Some interesting conversations on here - thanks to all the contributors.
What's interesting is ( and this goes for salmon as well ), you could have too much spawn in an area. Which ends up in a lower hatch count. It's all about balance. I'm sure AA could report on that science. People think that there should be herring spawn on every beach and there should be herring everywhere, well that's not what the ocean will allow. Ocean conditions will support what they can support.
Always happy to share what little I know.
Hatch-out rates for herring spawn are exceedingly variable:
publications.gc.ca
That is why there is so much noise in any stock recruitment curves looking at herring larvae verses spawning stock estimates and hence the difficulty in coming up with a lower benchmark for # of spawners needed for herring. One of the key stressors for herring egg survival is oxygen.

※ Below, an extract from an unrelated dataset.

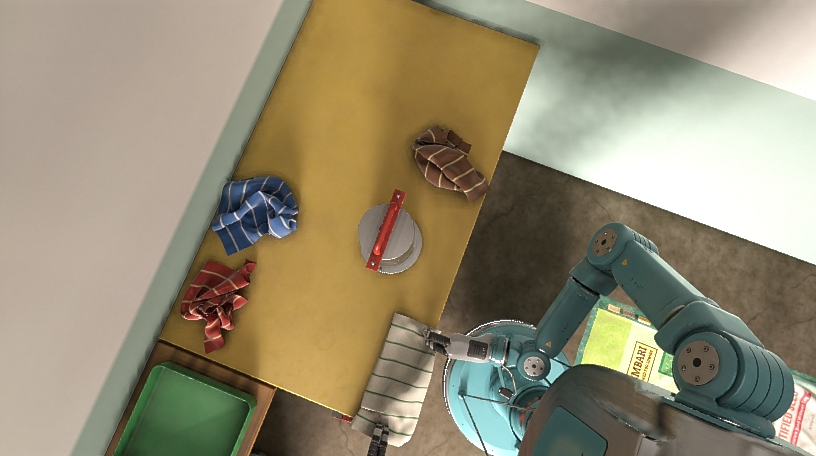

As the outmost layers of herring eggs are added - less oxygen is available to the innermost and earlier layers. Eventually (something like 10+ layers) the innermost layers die and cause the whole dead inner & living outer egg mass to fall off the vegetation - as the outer layers are held onto the substrate by attachment to the inner layers that are attached to the vegetation. I am assuming that pretty much all the eggs then perish.
The Spawn-on-Kelp (AKA Roe-on-kelp) processors/buyers are WELL AWARE of this fact and there are manuals available to the SoK fishers/harvesters as to when to stop the spawn in their pens and release the captured herring after enuff layers have accumulated in order to have as best quality of a product as possible. Gaps and dead eggs reduce the quality of the product and hence the profit margin.

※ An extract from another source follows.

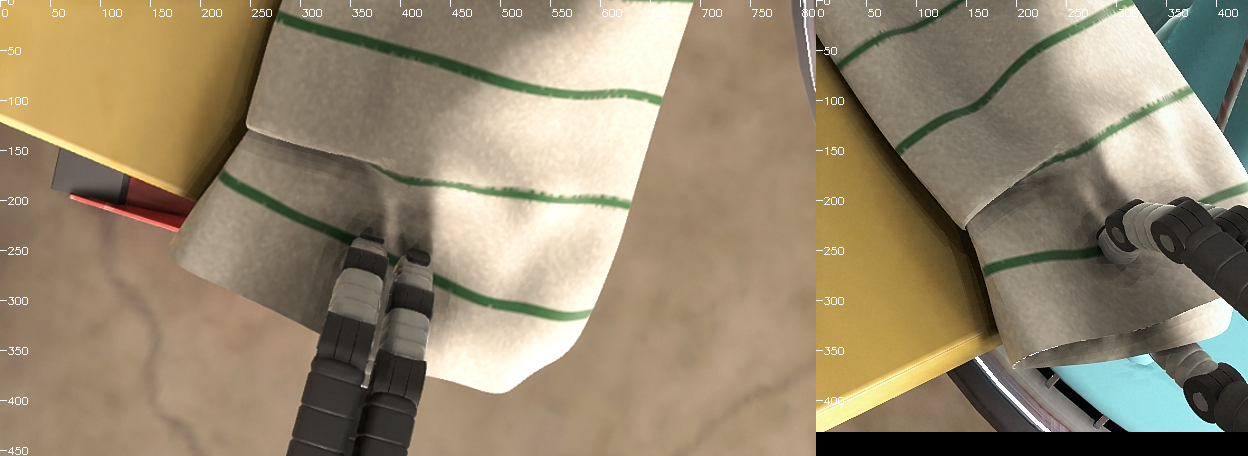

For those unfamiliar with this SoK fishery - ponds are prepped like now and kelp is added to the ponds - and the available nearby herring are periodically sampled for roe content. Once they are close to being ready to spawn - a catcher seine boat is chartered and drops a few tons of herring in the ponds. The kelp/eggs are monitored closely, and after the correct numbers of layers are added - the nets are dropped and the herring are scooted out of the pond and the kelp with spawn is harvested and brined and brought back to the processors.
The other variable that affects what spawn happens are the density-dependent mechanisms.
Herring are very similar to Eulachons in at least 2 important ways:
1/ They smell out where spawning is and come in and participate,
2/ their eggs are double-enveloped and upon fertilization - the outer layer breaks (like popping a balloon) and that contracted "balloon" outer layer is what allows herring eggs to attach to the substrate.
If there isn't a "critical mass" of spawning herring that can be detected - almost nobody comes into that specific cove to spawn. Conversely, in large biomass years - "outside" herring are pushed into more inshore areas/coves. So, comparing between years can be difficult - and we are only in the early art of developing an understanding of these density-dependent mechanisms.
All of these factors play into what numbers of herring spawners end up where/when.
In addition, it seems that high predation and increases of predators is now forcing herring to spawn deeper in an attempt to avoid predators than in previous years.